Sexo e consentimento, uma metáfora com chá

A Polícia do Vale do Tamisa decidiu abordar este tema, comparando o sexo a um hábito britânico famoso: beber uma chávena de chá. O resultado é este vídeo simples, eficaz e por vezes bastante divertido, que nos dá instruções claras sobre o que constitui o consentimento sexual.

Em baixo segue a tradução do vídeo em português, por Vanda  Menezes Santos. O vídeo tem legendas em português do Brasil, para as obter, basta carregar no símbolo da roda dentada e selecionar "portuguese".

"Se ainda não percebeu bem o que é consentimento, imagine que, em vez de iniciar o acto sexual, lhe faz uma chávena de chá.

Você diz-lhe: "Olha, queres um chá?" e a pessoa responde: "Óptimo, adorava um chá! Obrigado/a". Você percebe que a pessoa quer chá. Se você pergunta: "Olha, queres chá?" e há uma hesitação: "Hum...não tenho a certeza...", então pode fazer o chá à mesma, ou não, mas saiba que a pessoa pode não o beber. E se ela não o quiser beber, então - e isto é que é importante - não a obrigue a tomá-lo. Lá porque você o fez, não quer dizer que tenha o direito de a ver bebê-lo. E se a pessoa disser: "Não, obrigada", então não lhe faça chá. De todo! Não lhe faça chá! Nem lhe faça chá, nem se chateie porque a pessoa não quer chá. A pessoa não quer chá, ok?
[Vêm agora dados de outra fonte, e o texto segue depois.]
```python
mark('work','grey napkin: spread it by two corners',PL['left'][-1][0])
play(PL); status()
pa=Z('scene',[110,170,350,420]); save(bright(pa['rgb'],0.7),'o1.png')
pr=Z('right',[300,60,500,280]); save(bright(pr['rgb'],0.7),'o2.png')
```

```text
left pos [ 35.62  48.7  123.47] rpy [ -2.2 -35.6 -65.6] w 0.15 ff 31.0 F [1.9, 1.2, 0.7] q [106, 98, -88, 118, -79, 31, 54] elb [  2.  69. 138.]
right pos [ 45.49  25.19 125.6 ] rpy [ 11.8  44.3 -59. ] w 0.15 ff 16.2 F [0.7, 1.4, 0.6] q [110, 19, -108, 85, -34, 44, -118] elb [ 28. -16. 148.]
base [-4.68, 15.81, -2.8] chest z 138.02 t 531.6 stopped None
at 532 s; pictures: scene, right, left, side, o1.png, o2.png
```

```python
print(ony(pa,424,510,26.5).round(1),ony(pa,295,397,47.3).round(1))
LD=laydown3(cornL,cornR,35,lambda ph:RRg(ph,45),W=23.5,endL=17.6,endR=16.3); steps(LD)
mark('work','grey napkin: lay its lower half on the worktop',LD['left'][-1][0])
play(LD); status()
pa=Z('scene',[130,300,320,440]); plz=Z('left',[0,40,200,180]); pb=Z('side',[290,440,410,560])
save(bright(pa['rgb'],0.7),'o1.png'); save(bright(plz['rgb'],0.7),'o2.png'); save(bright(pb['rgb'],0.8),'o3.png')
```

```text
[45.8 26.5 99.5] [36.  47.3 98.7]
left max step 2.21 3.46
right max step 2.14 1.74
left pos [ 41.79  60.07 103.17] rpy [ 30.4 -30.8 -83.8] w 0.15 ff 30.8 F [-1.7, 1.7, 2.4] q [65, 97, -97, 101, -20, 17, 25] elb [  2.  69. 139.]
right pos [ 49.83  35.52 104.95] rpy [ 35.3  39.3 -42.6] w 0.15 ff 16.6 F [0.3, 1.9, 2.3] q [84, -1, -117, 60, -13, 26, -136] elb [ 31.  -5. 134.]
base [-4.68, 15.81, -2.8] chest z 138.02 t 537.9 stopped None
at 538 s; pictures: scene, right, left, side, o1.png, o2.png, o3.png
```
Ela até pode dizer: "Sim, por favor. Isso é muito simpático!", e depois, quando o chá chega, afinal não o quer. Claro que isso é aborrecido, porque você se deu ao trabalho de fazer o chá, mas a pessoa não tem a obrigação de o beber; queria o chá e agora não quer. Há gente que muda de ideias durante o tempo que o chá leva a fazer; as pessoas têm o direito de mudar de opinião, e você continua a não ter o direito de as ver tomar o chá. E se a pessoa estiver inconsciente, não lhe faça chá. Gente que está inconsciente não quer chá; e não está capaz de responder à pergunta: "Queres chá?", precisamente porque está inconsciente.

Ok, pode ser que estivesse consciente quando lhe perguntou se queria chá e respondeu que sim, mas enquanto você ferveu a água, deixou o chá abrir e juntou o leite, a pessoa ficou inconsciente. Nesse caso, largue lá o chá. Olhe pela segurança da pessoa inconsciente e - isto é que é outra vez importante - não a faça tomar o chá. A pessoa disse que sim, na altura, é facto, mas gente desmaiada não quer chá. Se alguém disse que sim ao chá, começou a bebê-lo e depois perdeu os sentidos antes de o acabar, não continue a enfiá-lo pela boca abaixo. Ponha o chá de parte e verifique que a pessoa está em segurança, porque gente desmaiada não quer chá. Vá por mim quando o afirmo!

Se alguém lhe aceitou um chá em casa, no sábado passado, isso não quer dizer que queira que lhe faça chá a toda a hora. Essa pessoa não vai querer que lhe apareça lá em casa sem avisar, lhe faça chá e a obrigue a bebê-lo, numa de "Mas tu quiseste chá na semana passada!". Também não vai querer acordar consigo a enfiar-lhe chá pela boca abaixo e a dizer-lhe: "Mas tu quiseste chá ontem à noite!".

Se você consegue perceber como é ridículo forçar as pessoas a beberem chá, quando não querem bebê-lo, e se é capaz de entender quando as pessoas não querem chá, então qual é a dificuldade, quando se trata de sexo? Seja chá, ou seja sexo, o consentimento é tudo.

E posto isto, vou fazer um chazinho."